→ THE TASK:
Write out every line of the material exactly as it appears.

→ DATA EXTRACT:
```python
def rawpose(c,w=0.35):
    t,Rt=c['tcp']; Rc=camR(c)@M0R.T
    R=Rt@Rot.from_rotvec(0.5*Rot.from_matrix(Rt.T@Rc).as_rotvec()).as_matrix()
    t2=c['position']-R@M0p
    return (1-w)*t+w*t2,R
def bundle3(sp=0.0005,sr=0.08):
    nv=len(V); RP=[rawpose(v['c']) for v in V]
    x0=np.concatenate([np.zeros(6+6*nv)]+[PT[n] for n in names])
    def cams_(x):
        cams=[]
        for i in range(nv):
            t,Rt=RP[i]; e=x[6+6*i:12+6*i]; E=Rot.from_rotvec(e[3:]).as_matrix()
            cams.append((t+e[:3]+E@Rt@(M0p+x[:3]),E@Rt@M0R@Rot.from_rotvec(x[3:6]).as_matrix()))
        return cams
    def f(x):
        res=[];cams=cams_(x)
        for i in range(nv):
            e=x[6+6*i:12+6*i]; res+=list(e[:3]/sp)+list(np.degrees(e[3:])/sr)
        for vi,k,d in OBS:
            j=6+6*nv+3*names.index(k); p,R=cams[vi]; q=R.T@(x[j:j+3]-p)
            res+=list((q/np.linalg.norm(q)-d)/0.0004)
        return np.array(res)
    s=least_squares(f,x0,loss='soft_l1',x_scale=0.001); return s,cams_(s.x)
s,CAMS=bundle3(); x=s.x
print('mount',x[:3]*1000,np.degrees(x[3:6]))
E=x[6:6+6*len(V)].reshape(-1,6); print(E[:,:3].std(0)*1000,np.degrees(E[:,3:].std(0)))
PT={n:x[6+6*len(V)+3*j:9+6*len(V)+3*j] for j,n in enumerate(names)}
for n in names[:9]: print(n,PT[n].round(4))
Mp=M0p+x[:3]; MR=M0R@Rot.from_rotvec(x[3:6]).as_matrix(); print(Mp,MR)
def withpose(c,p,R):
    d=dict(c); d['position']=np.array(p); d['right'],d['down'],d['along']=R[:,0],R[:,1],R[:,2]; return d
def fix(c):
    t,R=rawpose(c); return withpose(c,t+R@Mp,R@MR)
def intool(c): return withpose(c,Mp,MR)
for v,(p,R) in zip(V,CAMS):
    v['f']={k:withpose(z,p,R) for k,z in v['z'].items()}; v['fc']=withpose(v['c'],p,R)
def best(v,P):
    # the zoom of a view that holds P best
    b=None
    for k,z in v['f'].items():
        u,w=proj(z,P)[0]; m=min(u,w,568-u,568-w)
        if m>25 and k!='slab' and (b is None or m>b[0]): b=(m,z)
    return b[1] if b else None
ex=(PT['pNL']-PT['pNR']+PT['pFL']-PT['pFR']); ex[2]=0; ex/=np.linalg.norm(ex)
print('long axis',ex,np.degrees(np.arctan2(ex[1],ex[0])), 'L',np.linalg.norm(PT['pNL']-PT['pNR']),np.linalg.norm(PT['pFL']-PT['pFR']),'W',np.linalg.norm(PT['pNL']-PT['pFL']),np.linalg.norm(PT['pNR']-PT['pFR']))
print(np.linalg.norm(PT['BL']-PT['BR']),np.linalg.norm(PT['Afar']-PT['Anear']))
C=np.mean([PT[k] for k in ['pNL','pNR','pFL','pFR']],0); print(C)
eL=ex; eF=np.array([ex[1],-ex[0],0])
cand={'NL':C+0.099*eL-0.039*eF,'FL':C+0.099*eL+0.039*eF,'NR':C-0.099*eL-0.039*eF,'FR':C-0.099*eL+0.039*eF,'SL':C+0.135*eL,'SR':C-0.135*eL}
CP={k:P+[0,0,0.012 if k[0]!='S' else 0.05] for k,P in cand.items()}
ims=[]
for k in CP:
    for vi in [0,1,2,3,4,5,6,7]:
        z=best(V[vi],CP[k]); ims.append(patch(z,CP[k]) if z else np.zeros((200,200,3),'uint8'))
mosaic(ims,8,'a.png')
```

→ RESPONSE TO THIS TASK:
```python
def rawpose(c,w=0.35):
    t,Rt=c['tcp']; Rc=camR(c)@M0R.T
    R=Rt@Rot.from_rotvec(0.5*Rot.from_matrix(Rt.T@Rc).as_rotvec()).as_matrix()
    t2=c['position']-R@M0p
    return (1-w)*t+w*t2,R
def bundle3(sp=0.0005,sr=0.08):
    nv=len(V); RP=[rawpose(v['c']) for v in V]
    x0=np.concatenate([np.zeros(6+6*nv)]+[PT[n] for n in names])
    def cams_(x):
        cams=[]
        for i in range(nv):
            t,Rt=RP[i]; e=x[6+6*i:12+6*i]; E=Rot.from_rotvec(e[3:]).as_matrix()
            cams.append((t+e[:3]+E@Rt@(M0p+x[:3]),E@Rt@M0R@Rot.from_rotvec(x[3:6]).as_matrix()))
        return cams
    def f(x):
        res=[];cams=cams_(x)
        for i in range(nv):
            e=x[6+6*i:12+6*i]; res+=list(e[:3]/sp)+list(np.degrees(e[3:])/sr)
        for vi,k,d in OBS:
            j=6+6*nv+3*names.index(k); p,R=cams[vi]; q=R.T@(x[j:j+3]-p)
            res+=list((q/np.linalg.norm(q)-d)/0.0004)
        return np.array(res)
    s=least_squares(f,x0,loss='soft_l1',x_scale=0.001); return s,cams_(s.x)
s,CAMS=bundle3(); x=s.x
print('mount',x[:3]*1000,np.degrees(x[3:6]))
E=x[6:6+6*len(V)].reshape(-1,6); print(E[:,:3].std(0)*1000,np.degrees(E[:,3:].std(0)))
PT={n:x[6+6*len(V)+3*j:9+6*len(V)+3*j] for j,n in enumerate(names)}
for n in names[:9]: print(n,PT[n].round(4))
Mp=M0p+x[:3]; MR=M0R@Rot.from_rotvec(x[3:6]).as_matrix(); print(Mp,MR)
def withpose(c,p,R):
    d=dict(c); d['position']=np.array(p); d['right'],d['down'],d['along']=R[:,0],R[:,1],R[:,2]; return d
def fix(c):
    t,R=rawpose(c); return withpose(c,t+R@Mp,R@MR)
def intool(c): return withpose(c,Mp,MR)
for v,(p,R) in zip(V,CAMS):
    v['f']={k:withpose(z,p,R) for k,z in v['z'].items()}; v['fc']=withpose(v['c'],p,R)
def best(v,P):
    # the zoom of a view that holds P best
    b=None
    for k,z in v['f'].items():
        u,w=proj(z,P)[0]; m=min(u,w,568-u,568-w)
        if m>25 and k!='slab' and (b is None or m>b[0]): b=(m,z)
    return b[1] if b else None
ex=(PT['pNL']-PT['pNR']+PT['pFL']-PT['pFR']); ex[2]=0; ex/=np.linalg.norm(ex)
print('long axis',ex,np.degrees(np.arctan2(ex[1],ex[0])), 'L',np.linalg.norm(PT['pNL']-PT['pNR']),np.linalg.norm(PT['pFL']-PT['pFR']),'W',np.linalg.norm(PT['pNL']-PT['pFL']),np.linalg.norm(PT['pNR']-PT['pFR']))
print(np.linalg.norm(PT['BL']-PT['BR']),np.linalg.norm(PT['Afar']-PT['Anear']))
C=np.mean([PT[k] for k in ['pNL','pNR','pFL','pFR']],0); print(C)
eL=ex; eF=np.array([ex[1],-ex[0],0])
cand={'NL':C+0.099*eL-0.039*eF,'FL':C+0.099*eL+0.039*eF,'NR':C-0.099*eL-0.039*eF,'FR':C-0.099*eL+0.039*eF,'SL':C+0.135*eL,'SR':C-0.135*eL}
CP={k:P+[0,0,0.012 if k[0]!='S' else 0.05] for k,P in cand.items()}
ims=[]
for k in CP:
    for vi in [0,1,2,3,4,5,6,7]:
        z=best(V[vi],CP[k]); ims.append(patch(z,CP[k]) if z else np.zeros((200,200,3),'uint8'))
mosaic(ims,8,'a.png')
```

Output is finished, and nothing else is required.